You might recall that, under the SEC’s streamlined approach to confidential treatment adopted in FAST Act Modernization and Simplification of Regulation S-K, companies are now able to redact information from material contracts without the need to submit in advance formal confidential treatment requests, so long as the redacted information (i) is not material and (ii) would be competitively harmful if publicly disclosed. Upon request by the staff, companies are required to submit, on a supplemental basis, an unredacted paper copy and supporting analyses regarding materiality and competitive harm. Because it is streamlined and much more convenient, this process is preferred by most companies. (See this PubCo post.) But, as noted above, the amended guidance topic isn’t so much about the new process—it’s about old process, which continues in place as an alternative. (Some filings, such as Schedules 13D or filings with exhibit requirements in Item 1016 of Reg M-A, are not eligible for the new approach and are still required to submit CTRs as the only method available to secure confidential treatment.)
The amended guidance provides three alternative approaches to obtaining an extension (or not) when a CT order is about to expire:
- First, if the exhibit is still material but none of the information in the exhibit is still confidential, the company can simply refile an unredacted copy of the exhibit.
- Second, to extend the confidential period, companies can file an application under Rule 406 or Rule 24b-2 to continue to protect the confidential information from public release.

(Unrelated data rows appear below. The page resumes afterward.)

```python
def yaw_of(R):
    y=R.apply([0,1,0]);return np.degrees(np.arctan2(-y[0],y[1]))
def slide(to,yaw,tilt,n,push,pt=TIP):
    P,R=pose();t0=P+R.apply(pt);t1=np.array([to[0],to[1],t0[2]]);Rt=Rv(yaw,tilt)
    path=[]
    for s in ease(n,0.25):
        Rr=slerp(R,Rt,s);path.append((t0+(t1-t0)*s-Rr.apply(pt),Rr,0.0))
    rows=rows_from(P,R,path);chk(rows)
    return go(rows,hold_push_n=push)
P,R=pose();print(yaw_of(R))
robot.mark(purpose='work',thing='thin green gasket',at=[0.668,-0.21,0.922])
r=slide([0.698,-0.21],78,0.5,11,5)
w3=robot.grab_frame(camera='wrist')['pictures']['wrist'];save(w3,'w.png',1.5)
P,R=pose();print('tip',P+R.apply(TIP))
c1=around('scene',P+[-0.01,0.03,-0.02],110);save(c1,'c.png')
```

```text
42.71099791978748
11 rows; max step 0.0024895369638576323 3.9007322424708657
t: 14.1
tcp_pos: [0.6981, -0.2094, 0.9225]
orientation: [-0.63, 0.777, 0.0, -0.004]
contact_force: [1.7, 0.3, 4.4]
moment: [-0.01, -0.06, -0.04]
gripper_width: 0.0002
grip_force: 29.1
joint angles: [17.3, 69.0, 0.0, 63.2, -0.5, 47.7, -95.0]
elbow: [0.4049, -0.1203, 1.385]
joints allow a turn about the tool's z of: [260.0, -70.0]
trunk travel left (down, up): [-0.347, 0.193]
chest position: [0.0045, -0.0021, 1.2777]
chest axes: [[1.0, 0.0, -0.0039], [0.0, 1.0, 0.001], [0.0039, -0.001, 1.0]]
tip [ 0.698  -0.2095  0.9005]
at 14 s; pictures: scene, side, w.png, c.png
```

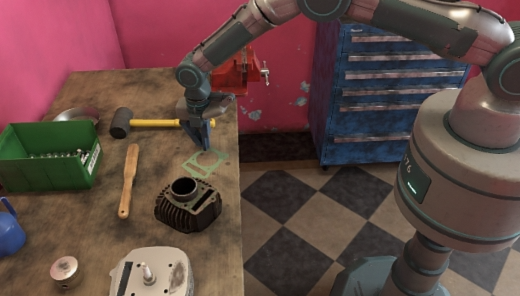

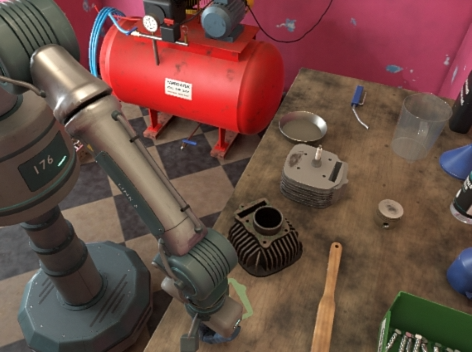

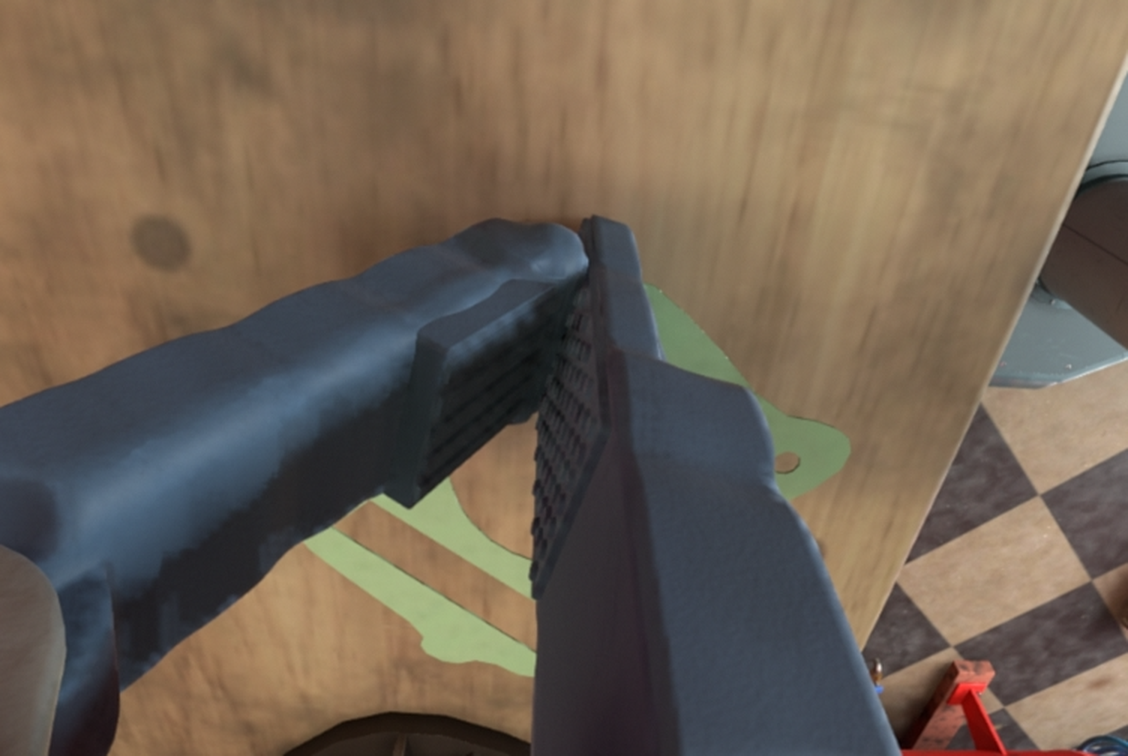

- If the order was initially issued less than three years ago, companies may submit (to CTExtensions@sec.gov) a short form application, which provides a more efficient process to file an application to extend the duration of confidentiality. The short form requires the company to affirm that the most recent application continues to be “true, complete and accurate,” indicate the desired duration of the extension and provide a brief explanation to support the request. Under the short form, the company is not required to resubmit the exhibit or the supporting analysis unless there is a change in the analysis. If the company reduces the amount of omitted information, a revised redacted exhibit must be filed. (See this PubCo post.)

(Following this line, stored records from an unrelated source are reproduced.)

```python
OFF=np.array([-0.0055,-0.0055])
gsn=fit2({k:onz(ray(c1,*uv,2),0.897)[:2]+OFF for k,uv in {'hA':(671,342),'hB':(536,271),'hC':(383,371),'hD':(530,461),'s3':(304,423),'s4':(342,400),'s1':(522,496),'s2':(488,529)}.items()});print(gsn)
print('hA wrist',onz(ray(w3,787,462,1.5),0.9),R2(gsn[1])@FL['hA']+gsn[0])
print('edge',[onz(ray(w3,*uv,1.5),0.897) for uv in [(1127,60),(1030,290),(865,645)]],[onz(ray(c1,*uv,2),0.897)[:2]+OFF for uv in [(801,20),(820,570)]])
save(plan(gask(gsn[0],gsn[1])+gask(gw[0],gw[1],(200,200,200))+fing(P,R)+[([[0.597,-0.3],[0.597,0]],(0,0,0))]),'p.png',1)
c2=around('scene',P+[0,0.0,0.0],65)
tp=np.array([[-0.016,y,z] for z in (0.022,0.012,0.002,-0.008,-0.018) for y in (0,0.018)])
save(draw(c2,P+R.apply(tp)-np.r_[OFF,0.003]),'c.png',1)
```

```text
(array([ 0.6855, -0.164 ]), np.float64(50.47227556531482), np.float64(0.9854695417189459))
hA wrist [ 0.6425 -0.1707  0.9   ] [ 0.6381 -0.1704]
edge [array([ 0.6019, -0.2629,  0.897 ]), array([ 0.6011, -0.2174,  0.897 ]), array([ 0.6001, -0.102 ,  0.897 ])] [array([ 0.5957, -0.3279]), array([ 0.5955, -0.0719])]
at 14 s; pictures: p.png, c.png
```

- If the order was initially issued more than three years ago, the short-form application is not available; the company would be required, unless the third alternative below is elected, to go through the CTR process again, filing a new, complete application under Rule 406 or Rule 24b-2. (Apparently, under the SEC’s updated records management program, all CTR materials are destroyed three years after the order date.)
- Third, if the order was initially issued more than three years ago, companies may elect—and most companies will likely elect—to transition to the streamlined new approach, described above, that is set forth in Reg S-K Item 601(b)(10). To accomplish the transition, the company would be required to refile the material contract in redacted form and comply with the legend and other requirements of the streamlined approach. The SEC expects most companies to transition to the streamlined process. With regard to timing, the staff will not recommend enforcement action if a company refiles a redacted exhibit under this streamlined approach in the company’s first Exchange Act report following the expiration of the CT order. However, a company may elect to transition earlier—so long as the transition is at least three years following the initial issuance of the CT order—by complying with the rules for the streamlined process in a new filing or by amending a previously filed document to refile a redacted exhibit, either before or after expiration of the CT order.